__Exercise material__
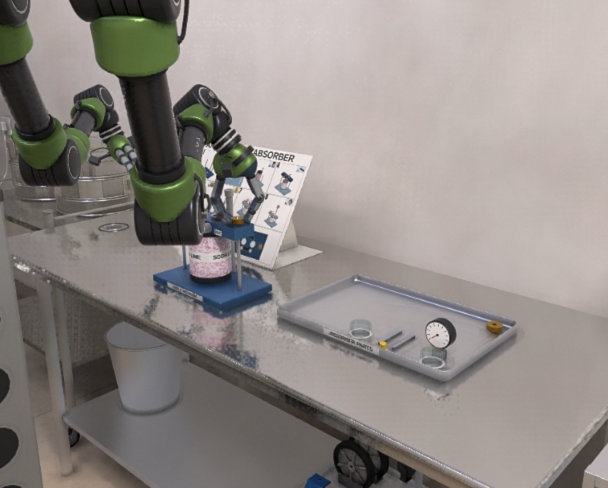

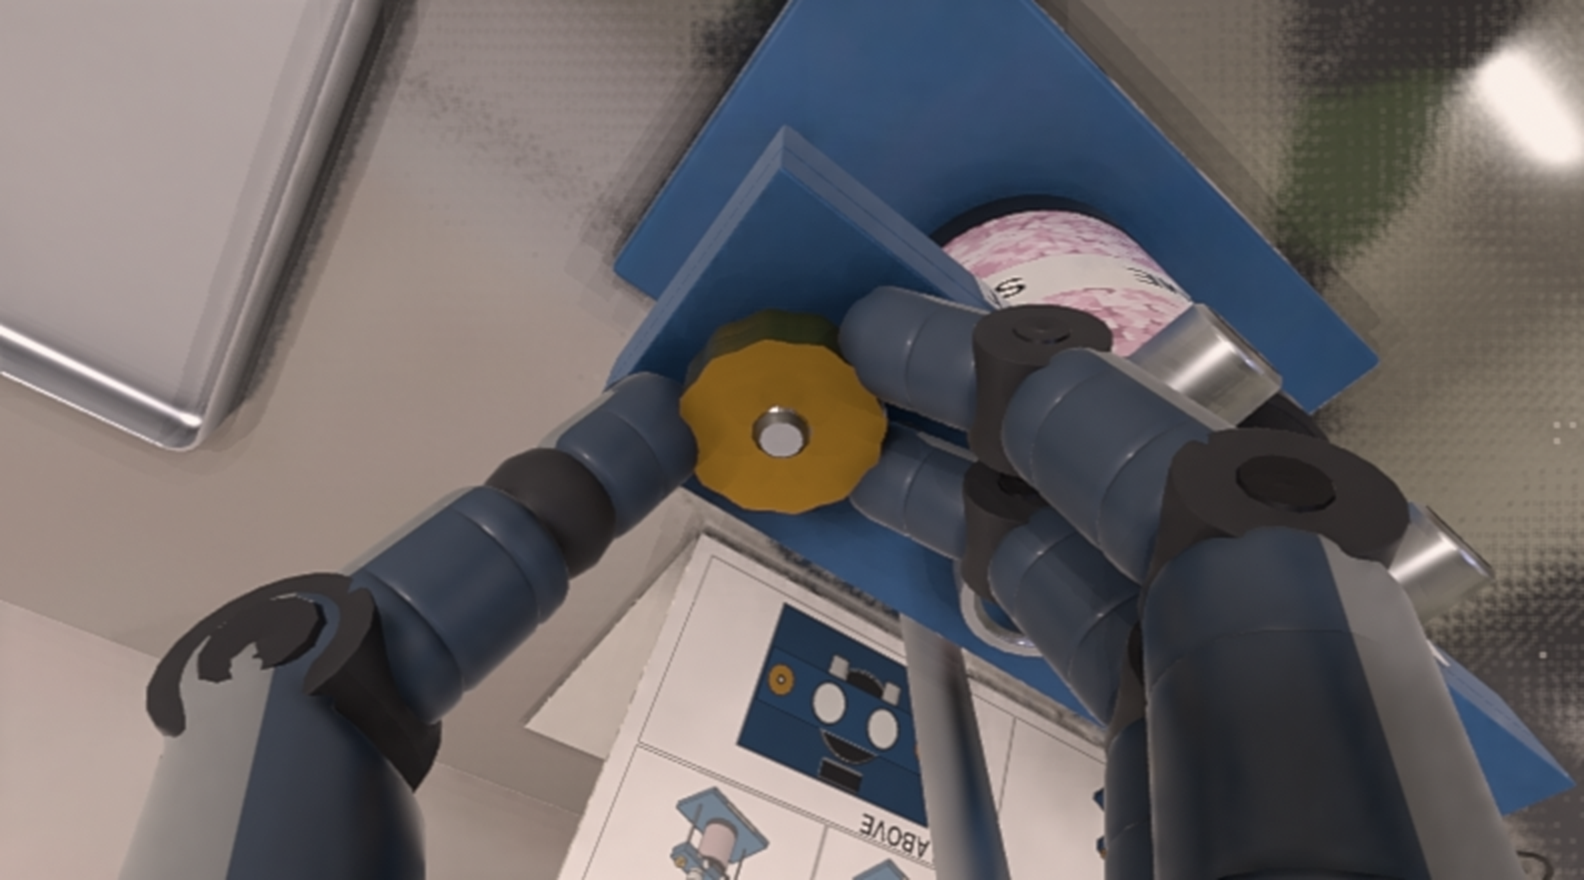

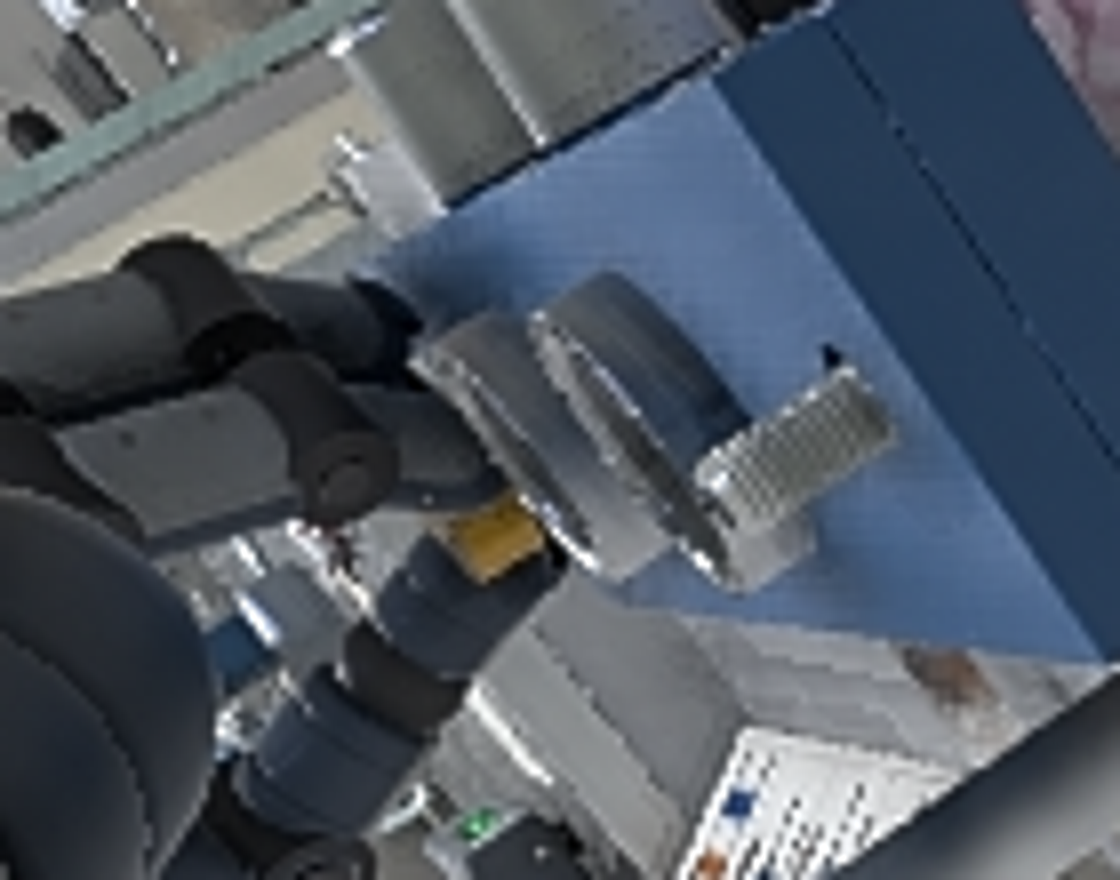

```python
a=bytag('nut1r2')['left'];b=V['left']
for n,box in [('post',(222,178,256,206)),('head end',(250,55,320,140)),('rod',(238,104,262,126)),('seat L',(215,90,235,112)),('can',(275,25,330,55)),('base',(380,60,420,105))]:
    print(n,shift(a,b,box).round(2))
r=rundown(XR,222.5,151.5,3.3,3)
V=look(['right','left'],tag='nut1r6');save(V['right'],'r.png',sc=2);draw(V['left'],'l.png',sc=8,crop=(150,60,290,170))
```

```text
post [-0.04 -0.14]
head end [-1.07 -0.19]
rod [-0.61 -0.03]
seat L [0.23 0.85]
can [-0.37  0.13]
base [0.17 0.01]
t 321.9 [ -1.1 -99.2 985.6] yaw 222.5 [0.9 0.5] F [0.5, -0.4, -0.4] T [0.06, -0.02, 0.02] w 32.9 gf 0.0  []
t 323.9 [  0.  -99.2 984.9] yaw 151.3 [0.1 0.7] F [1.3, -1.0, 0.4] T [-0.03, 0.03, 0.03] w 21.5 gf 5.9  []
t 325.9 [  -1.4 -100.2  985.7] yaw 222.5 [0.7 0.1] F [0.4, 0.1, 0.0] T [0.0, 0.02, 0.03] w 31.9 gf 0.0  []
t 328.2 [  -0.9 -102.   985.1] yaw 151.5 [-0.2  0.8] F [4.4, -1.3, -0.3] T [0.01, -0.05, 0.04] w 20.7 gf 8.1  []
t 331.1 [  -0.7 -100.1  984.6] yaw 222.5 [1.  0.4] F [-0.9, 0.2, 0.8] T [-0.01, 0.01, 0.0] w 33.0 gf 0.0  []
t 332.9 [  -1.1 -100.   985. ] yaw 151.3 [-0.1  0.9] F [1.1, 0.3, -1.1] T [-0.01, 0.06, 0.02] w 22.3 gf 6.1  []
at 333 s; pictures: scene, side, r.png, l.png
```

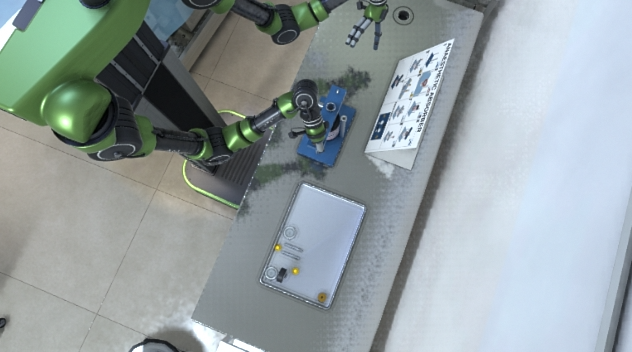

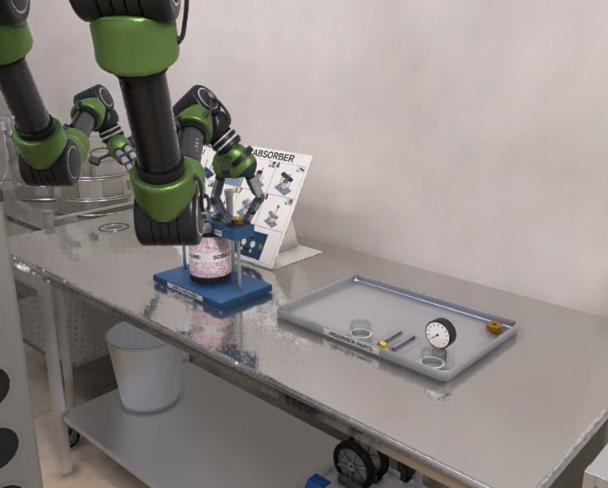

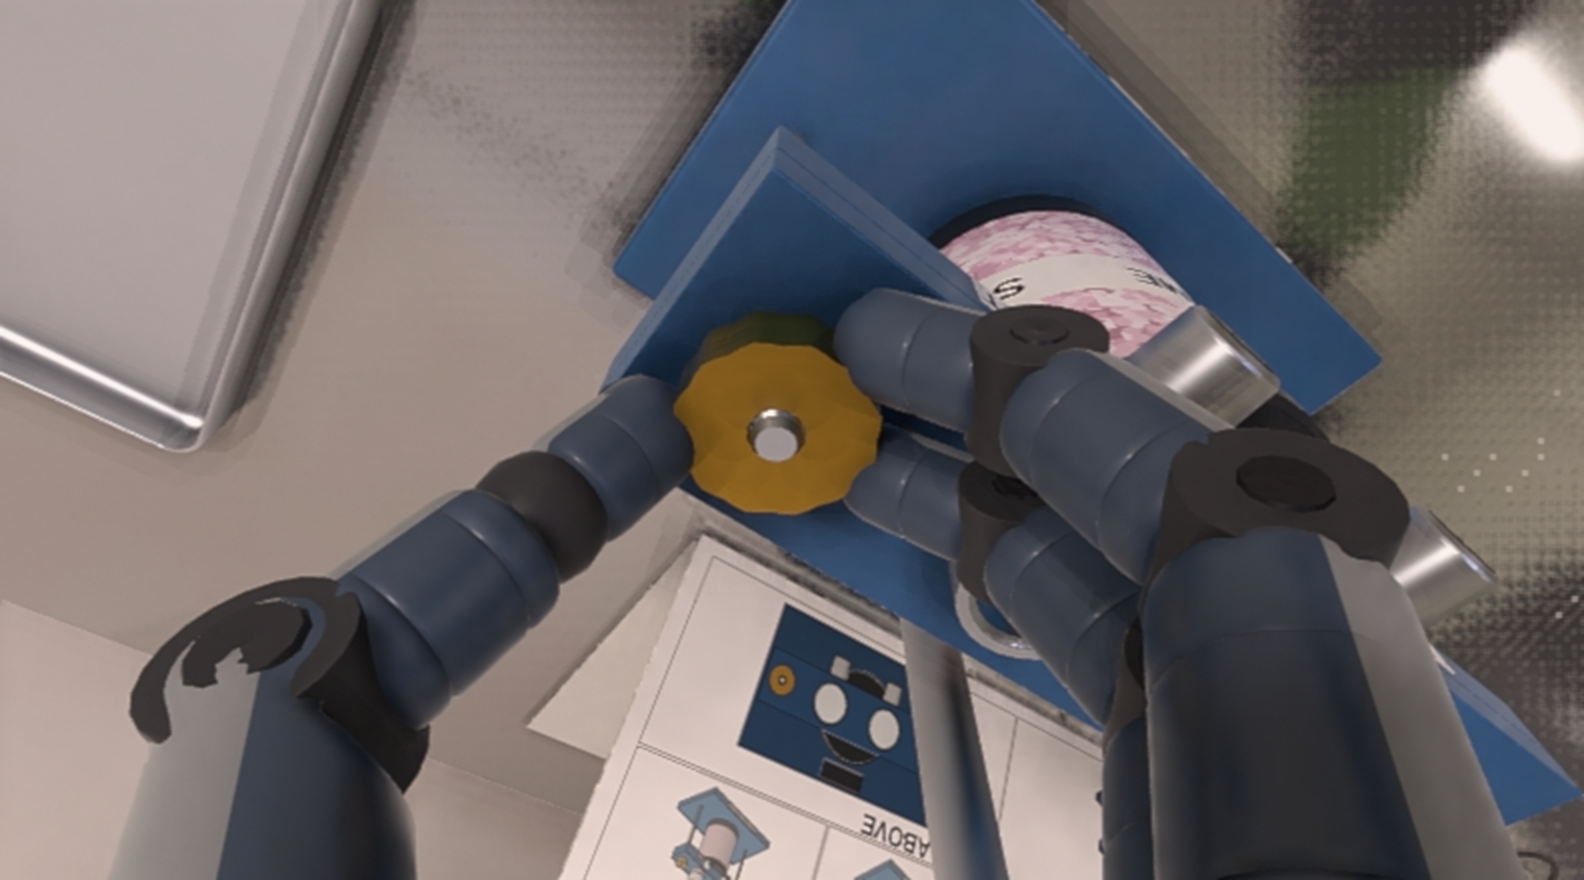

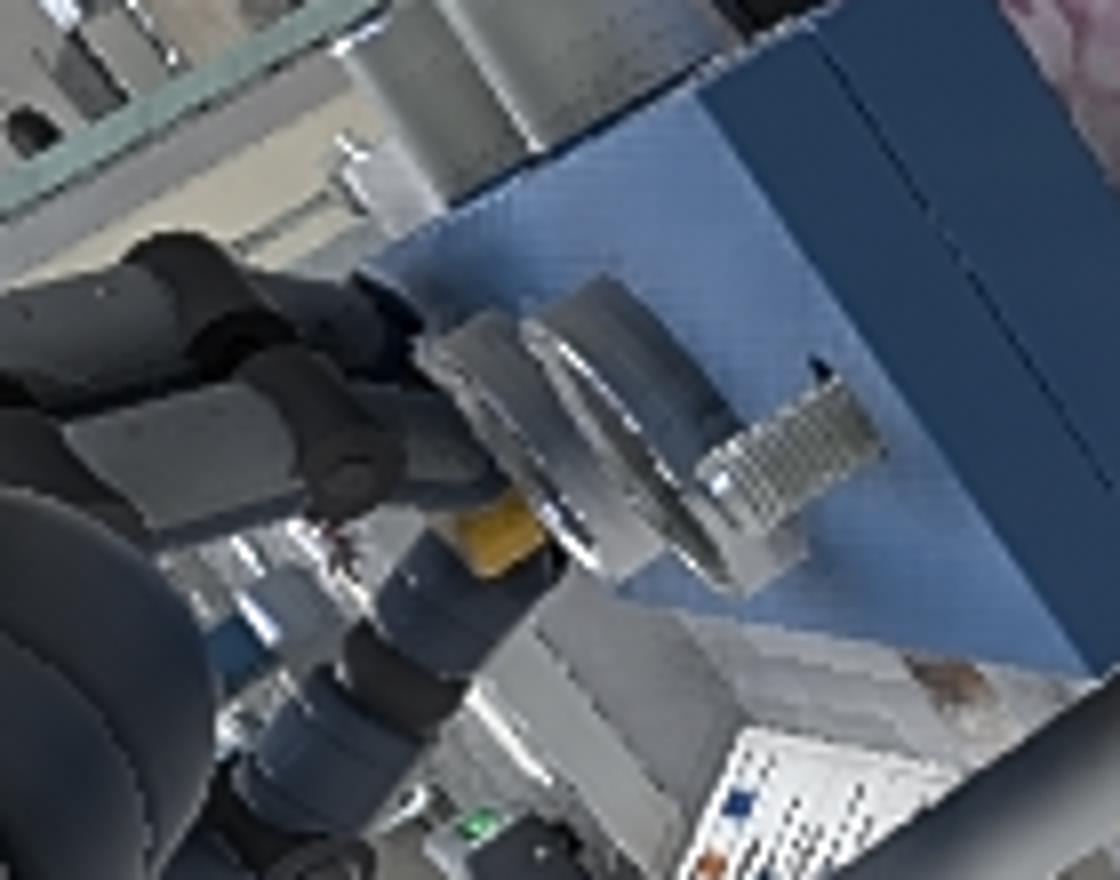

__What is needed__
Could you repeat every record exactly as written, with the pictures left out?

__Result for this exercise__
```python
a=bytag('nut1r2')['left'];b=V['left']
for n,box in [('post',(222,178,256,206)),('head end',(250,55,320,140)),('rod',(238,104,262,126)),('seat L',(215,90,235,112)),('can',(275,25,330,55)),('base',(380,60,420,105))]:
    print(n,shift(a,b,box).round(2))
r=rundown(XR,222.5,151.5,3.3,3)
V=look(['right','left'],tag='nut1r6');save(V['right'],'r.png',sc=2);draw(V['left'],'l.png',sc=8,crop=(150,60,290,170))
```

```text
post [-0.04 -0.14]
head end [-1.07 -0.19]
rod [-0.61 -0.03]
seat L [0.23 0.85]
can [-0.37  0.13]
base [0.17 0.01]
t 321.9 [ -1.1 -99.2 985.6] yaw 222.5 [0.9 0.5] F [0.5, -0.4, -0.4] T [0.06, -0.02, 0.02] w 32.9 gf 0.0  []
t 323.9 [  0.  -99.2 984.9] yaw 151.3 [0.1 0.7] F [1.3, -1.0, 0.4] T [-0.03, 0.03, 0.03] w 21.5 gf 5.9  []
t 325.9 [  -1.4 -100.2  985.7] yaw 222.5 [0.7 0.1] F [0.4, 0.1, 0.0] T [0.0, 0.02, 0.03] w 31.9 gf 0.0  []
t 328.2 [  -0.9 -102.   985.1] yaw 151.5 [-0.2  0.8] F [4.4, -1.3, -0.3] T [0.01, -0.05, 0.04] w 20.7 gf 8.1  []
t 331.1 [  -0.7 -100.1  984.6] yaw 222.5 [1.  0.4] F [-0.9, 0.2, 0.8] T [-0.01, 0.01, 0.0] w 33.0 gf 0.0  []
t 332.9 [  -1.1 -100.   985. ] yaw 151.3 [-0.1  0.9] F [1.1, 0.3, -1.1] T [-0.01, 0.06, 0.02] w 22.3 gf 6.1  []
at 333 s; pictures: scene, side, r.png, l.png
```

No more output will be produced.